The saying is ‘It takes a village to bring up a child’. I am afraid that we are losing that sense of community in so many places. As opinions become more polarised, and there is increasingly a sense of ‘if you don’t agree with me you are just wrong’ rather than a dialogue, that sense of community is becoming less and less. People are shunned or scared of putting themselves in a position where they may be ‘wrong’ for voicing their thoughts. I miss that community spirit. Where you would walk along the street and know the people you met, and you would pass the time of day and not feel pressured or bullied. Where the older generation were always looking out for the younger ones, and yes, you didn’t always take the advice that was VERY freely given, but it was there, and no one was criticised for giving the advice or demonised for not taking it.
I know that I could well be accused of looking at the world through rose tinted glasses, and I won’t deny that.
We now have more TV channels that you could ever watch. There is YouTube and various other media platforms to watch stuff. And at some point TV became grim! The occasional gritty drama gave way to darkness (and that includes filmed in the dark too). Even Star Trek succumbed! The Original Series covered important topics like inequality, racism, sexism but it didn’t mean that the sets had to be badly lit and everyone had to wear drab colours or lecture you as regards to what you should be doing, feeling and thinking. Real life is grim enough. I want escapisim; to be transported to another place and to be able to forget my troubles for an hour or two.
And that brings me back to Tony Christie, who is a lovely, kind, genuine family man, and who has a lovely family who were wonderful with Bethany when she met him a few years ago. I saw on Facebook an interview that he had done as part of the promotion of his autobiography in 2019. It should have been a lovely interview, talking about his book, asking him about his life and plans for the future. Instead he was grilled about the video for Amarillo, which he would have had no say in, and whether it was right that a certain disgraced children’s TV entertainer was still in the video. He was bullied and pressured on live TV because it was more gritty and it fitted an agenda and I felt appalled, sickened and embarrassed that he was put in that position. What an awful thing to do to a person, who very much didn’t deserve it! Is that what we have become?

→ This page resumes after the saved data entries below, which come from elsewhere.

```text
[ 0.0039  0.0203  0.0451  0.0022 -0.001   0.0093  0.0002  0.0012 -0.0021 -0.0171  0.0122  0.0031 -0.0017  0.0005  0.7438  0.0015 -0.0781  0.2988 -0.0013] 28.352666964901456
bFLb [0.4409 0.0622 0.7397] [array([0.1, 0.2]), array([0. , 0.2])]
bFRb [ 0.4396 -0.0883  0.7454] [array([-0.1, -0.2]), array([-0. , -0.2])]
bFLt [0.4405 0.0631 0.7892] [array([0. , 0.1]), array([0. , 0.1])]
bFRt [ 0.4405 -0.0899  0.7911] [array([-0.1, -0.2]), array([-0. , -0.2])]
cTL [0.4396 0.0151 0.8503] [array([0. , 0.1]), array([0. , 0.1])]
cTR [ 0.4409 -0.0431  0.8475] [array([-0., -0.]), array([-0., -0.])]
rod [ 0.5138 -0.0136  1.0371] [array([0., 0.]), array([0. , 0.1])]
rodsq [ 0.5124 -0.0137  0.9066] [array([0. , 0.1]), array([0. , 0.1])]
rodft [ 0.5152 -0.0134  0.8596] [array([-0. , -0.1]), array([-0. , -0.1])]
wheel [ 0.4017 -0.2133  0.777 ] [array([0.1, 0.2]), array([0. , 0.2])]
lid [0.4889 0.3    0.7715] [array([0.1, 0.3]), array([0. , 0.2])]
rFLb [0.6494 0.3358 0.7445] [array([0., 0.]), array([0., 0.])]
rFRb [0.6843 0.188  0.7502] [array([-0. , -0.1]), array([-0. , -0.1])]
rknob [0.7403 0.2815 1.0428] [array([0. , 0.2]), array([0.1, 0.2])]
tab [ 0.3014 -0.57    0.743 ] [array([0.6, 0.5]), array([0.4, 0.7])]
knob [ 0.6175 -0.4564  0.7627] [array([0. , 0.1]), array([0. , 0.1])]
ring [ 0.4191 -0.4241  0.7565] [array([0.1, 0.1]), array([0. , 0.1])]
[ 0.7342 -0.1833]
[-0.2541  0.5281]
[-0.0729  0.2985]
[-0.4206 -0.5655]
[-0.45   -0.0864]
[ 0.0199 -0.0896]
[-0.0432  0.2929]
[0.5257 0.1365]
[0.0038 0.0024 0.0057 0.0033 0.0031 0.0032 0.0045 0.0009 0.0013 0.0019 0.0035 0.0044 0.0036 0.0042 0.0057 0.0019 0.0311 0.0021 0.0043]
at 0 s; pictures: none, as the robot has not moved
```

That wonderful voice also reminds me of a bygone age, when melody was key. I don’t think it is an accident that even the youngest children know Abba and a lot of other artists and songs from the 60s, 70s and 80s. There was a melody to hum, sing along with and connect with. We seem to have lost that in a lot of modern pop music. It is a fact that the tonal range of the average pop song has continued to shrink over the past 40 years, and yet the songs with the strongest melodies are still remembered from earlier decades and are considered classics. What was the classic song of 2020? Is this progress?
And so I go back to listening to my Tony Christie album and the next track seems so appropriate ‘When All Is Said And Done’. Because ‘the lesson we have learnt’ and ‘the only thing that matters’ is love – love for our fellow man, love for our world, love within our community and respect for everyone, because it is love that makes the world go round and perhaps if there was a greater sense of ‘love’ in the world it would be a less frightening place for everyone.